Tuesday, June 21, 2011

Tears from The Ice Queen

My friends call me The Ice Queen.

Perhaps I should clarify. I’m not a cold person. I’d like to think that overall I’m warm and friendly (when I’m not being sarcastic and snarky.) But my friends refer to me as The Ice Queen because I have a reputation for being one of those women who never seem to cry at anything. Movies, books, news stories…not a drop. This is, of course, not true. But I can see how my friends might perceive this.

It’s not that I don’t cry. It’s that I don’t like crying at things that obviously try to manipulate me. For example, those movies that use music and dialogue and dewy sentiments that practically scream “You will cry now” at the audience. I hold it in just to spite them.

My friend and I went to see “World Trade Center” several years ago. Nicholas Cage starred in the true story of two Port Authority officers who were, against all odds, pulled alive from the rubble at Ground Zero. It was an incredibly moving story and my friend sobbed throughout the entire film. I didn’t sprout one single tear until the very end, when the main character is pulled out on a stretcher and he tells his wife “The thought of you kept me alive”. That did it. One solitary tear rolled down my face.

That same friend and I went to see “My Sister’s Keeper” a few years back. This was the fictional story of a girl who has to decide whether or not to donate her kidney to her dying sister.
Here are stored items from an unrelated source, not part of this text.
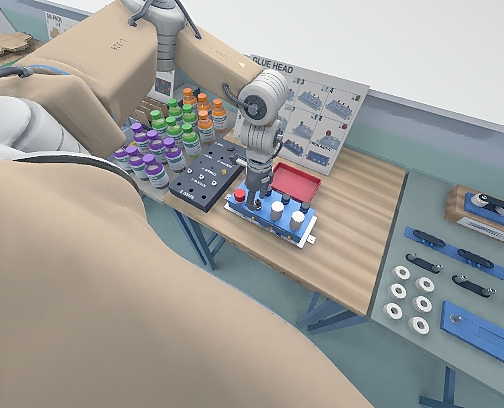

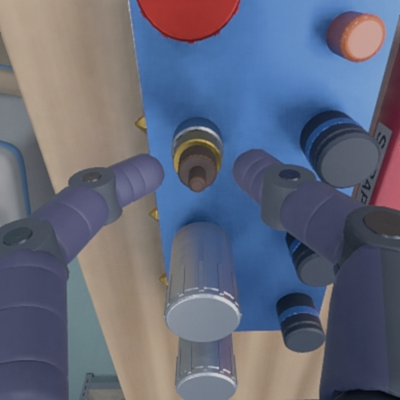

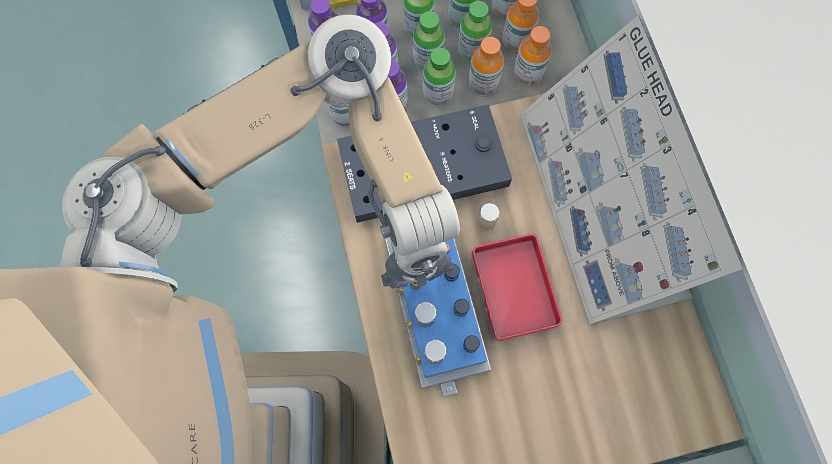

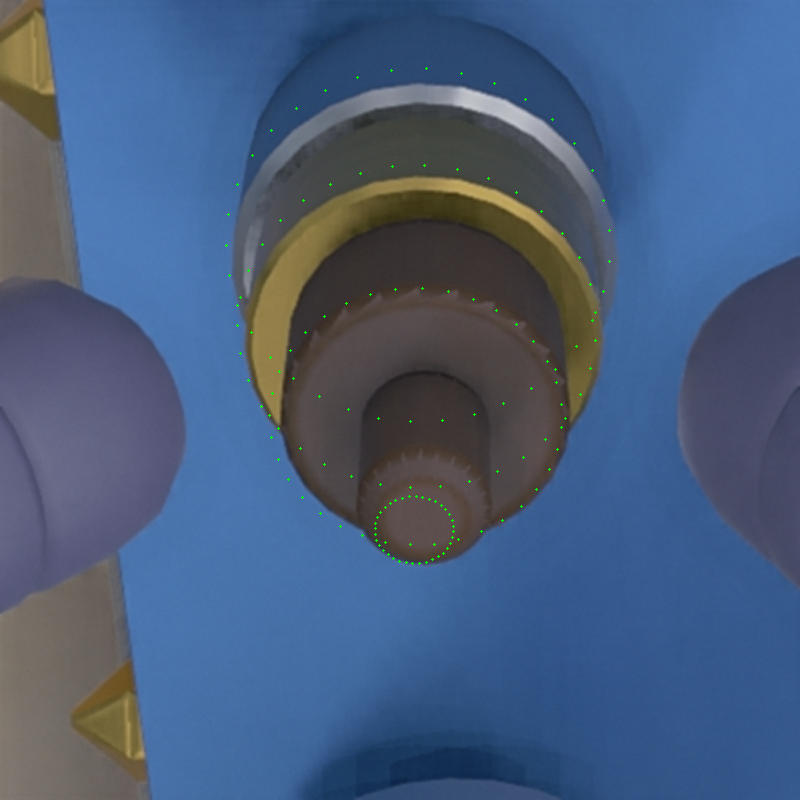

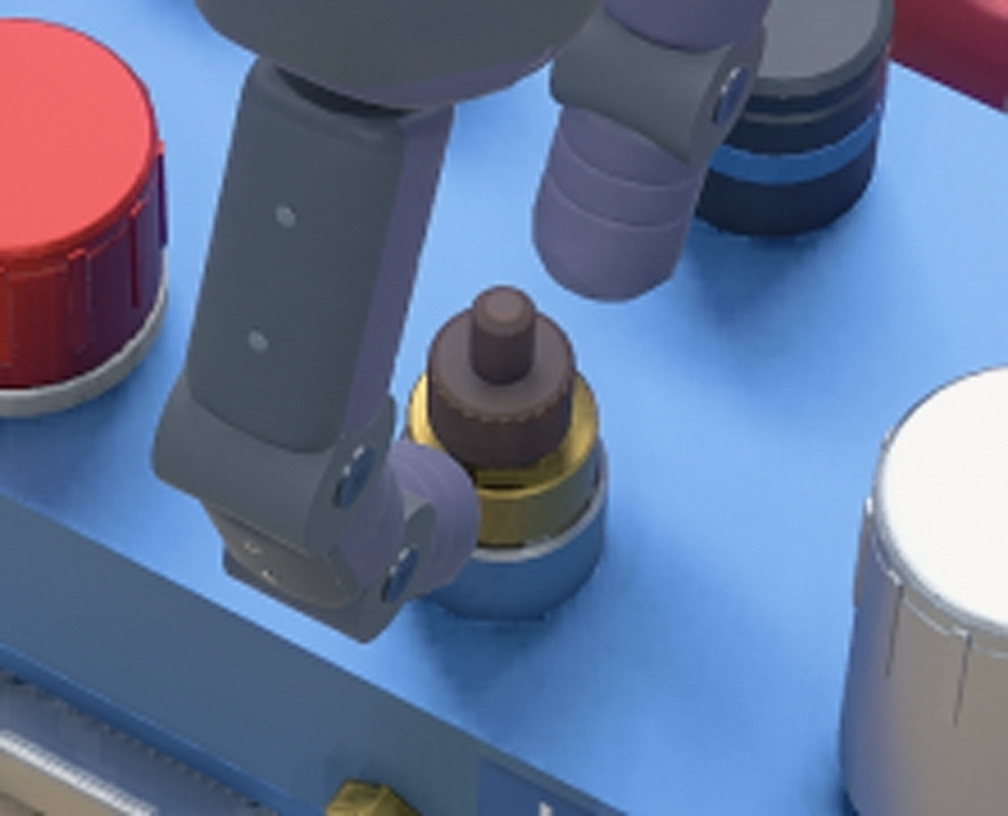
People were bawling all around me as the audience was bombarded with emotional images and maudlin music.

I shed not one tear. In fact, I kind of wished the folks around me would pipe down so I could hear the dialogue.

Thus my reputation as the Ice Queen grew. My book club would discuss books that had everyone in tears at the end...everyone, that is, except me. Even in bible study, while I was touched by the personal stories shared, I would remain dry-eyed while people around me reached for the tissue box. What’s wrong with me? I wasn’t always this way.
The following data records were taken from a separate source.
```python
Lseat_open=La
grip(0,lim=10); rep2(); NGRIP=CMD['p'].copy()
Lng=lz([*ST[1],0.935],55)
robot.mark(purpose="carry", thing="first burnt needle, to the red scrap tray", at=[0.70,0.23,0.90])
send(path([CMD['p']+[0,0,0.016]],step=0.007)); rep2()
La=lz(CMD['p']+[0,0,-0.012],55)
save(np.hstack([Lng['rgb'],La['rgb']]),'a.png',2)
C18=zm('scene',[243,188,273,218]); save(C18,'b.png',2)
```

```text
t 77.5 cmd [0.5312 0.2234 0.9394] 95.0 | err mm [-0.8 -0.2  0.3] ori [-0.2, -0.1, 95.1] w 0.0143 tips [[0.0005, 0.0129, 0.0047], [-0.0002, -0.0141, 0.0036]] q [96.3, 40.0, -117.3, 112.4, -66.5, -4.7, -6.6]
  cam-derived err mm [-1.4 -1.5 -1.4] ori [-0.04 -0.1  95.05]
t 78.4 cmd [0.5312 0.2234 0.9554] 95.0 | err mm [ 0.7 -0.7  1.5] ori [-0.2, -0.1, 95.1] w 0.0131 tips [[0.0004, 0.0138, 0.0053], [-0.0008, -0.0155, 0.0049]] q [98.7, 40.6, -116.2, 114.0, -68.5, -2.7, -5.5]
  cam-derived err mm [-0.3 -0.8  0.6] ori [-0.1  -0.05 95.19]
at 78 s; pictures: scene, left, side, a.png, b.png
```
When my children were small, they took music classes in Scituate and at the end of every 8-week session, Miss Beth would play “Pomp and Circumstance” and hand out graduation certificates to the children. My eyes watered every single time. The same thing happened when Miss Vicky played the Olympic theme song as my kids showed off their toddler gymnastic skills at TumbleFun and placed medals around their necks. And the end of “It’s a Wonderful Life” always left me in tears. (“To my big brother George…the richest man in town!” Sniff…sniff).
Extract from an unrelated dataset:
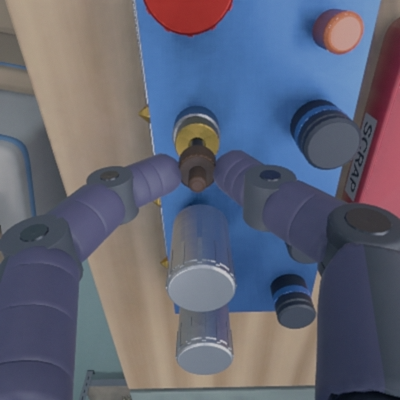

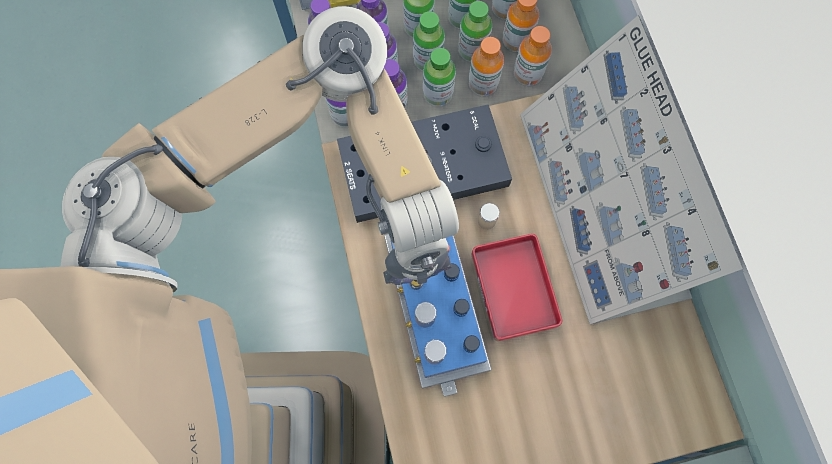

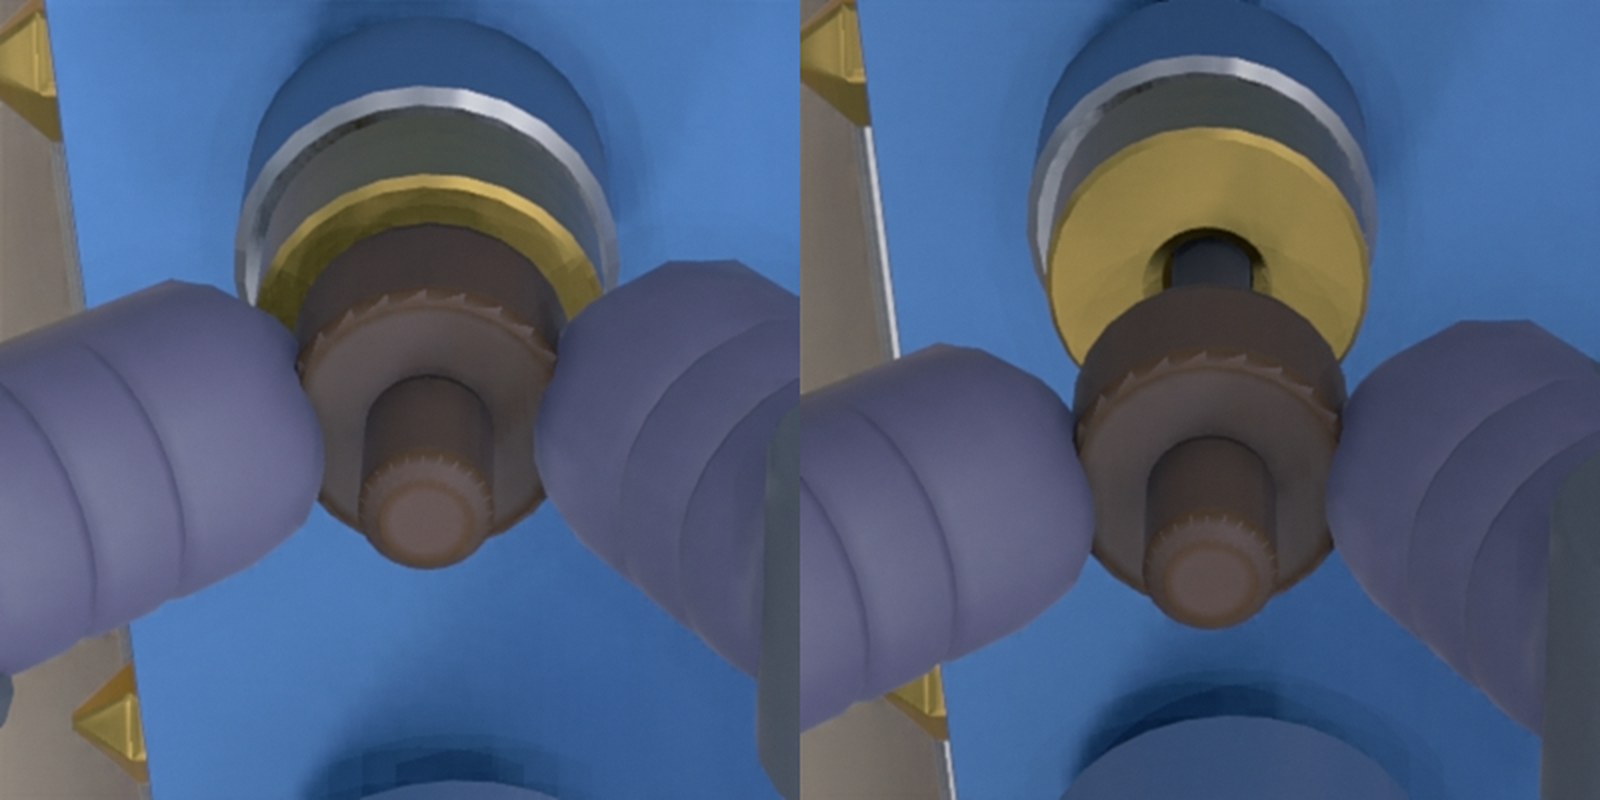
So what happened? Have I become hardened with age? Is it my changing hormones as I approach fifty? Have I run out of tears? Whatever the reason, I’m no longer crying at the drop of a hat. Yet, I don’t think the term “Ice Queen” is completely appropriate.

Where are these people when I’m standing at a baseball game listening to the Star Spangled Banner? As soon as they get to the line “Oh say does that Star Spangled Banner yet wave?” and people start cheering, my throat gets tight and tears spring to my eyes.

Or how about when I took my kids to see “Toy Story 3” and had to wipe my face constantly during the last 20 minutes with butter-stained napkins? That scene where Andy reluctantly hands over Woody and all his other toys killed me. My friend looked at me askance over the top of my son’s head as I dabbed at my eyes. Was the Ice Queen really crying over Toy Story?

Worst of all was this past week at 4th grade memory day. The event was my son’s graduation from elementary school and I warned everyone well in advance that the Ice Queen would be bustin’ out the tears. One friend said, “Take a picture for me, I want to see what that looks like.”

For one hour and fifteen minutes, I sniffed and snuffed and dabbed at my eyes. From the first strains of “God Bless America”, the waterworks began. As the children marched into the gymnasium, I cried. When the principal read an emotional speech about giving our children back to us, I cried. When we watched a multimedia presentation featuring our kids, I laughed…and cried. When the principal said, “I give you the 2011 Graduating Class of Sylvester School” I cried. And when she asked the students to turn around and applaud their parents, I bawled. My son caught my eye and mouthed the words “I love you.” I mouthed the words, “I love you too” as the tears streamed down my face.

True to my word, I took a picture for my friend just so I could prove that even the Ice Queen is capable of melting every now and then. I’m only human. But don’t expect to see me dabbing at my eyes in the movie theater anytime soon.

Unless, of course, they decide to make Toy Story 4.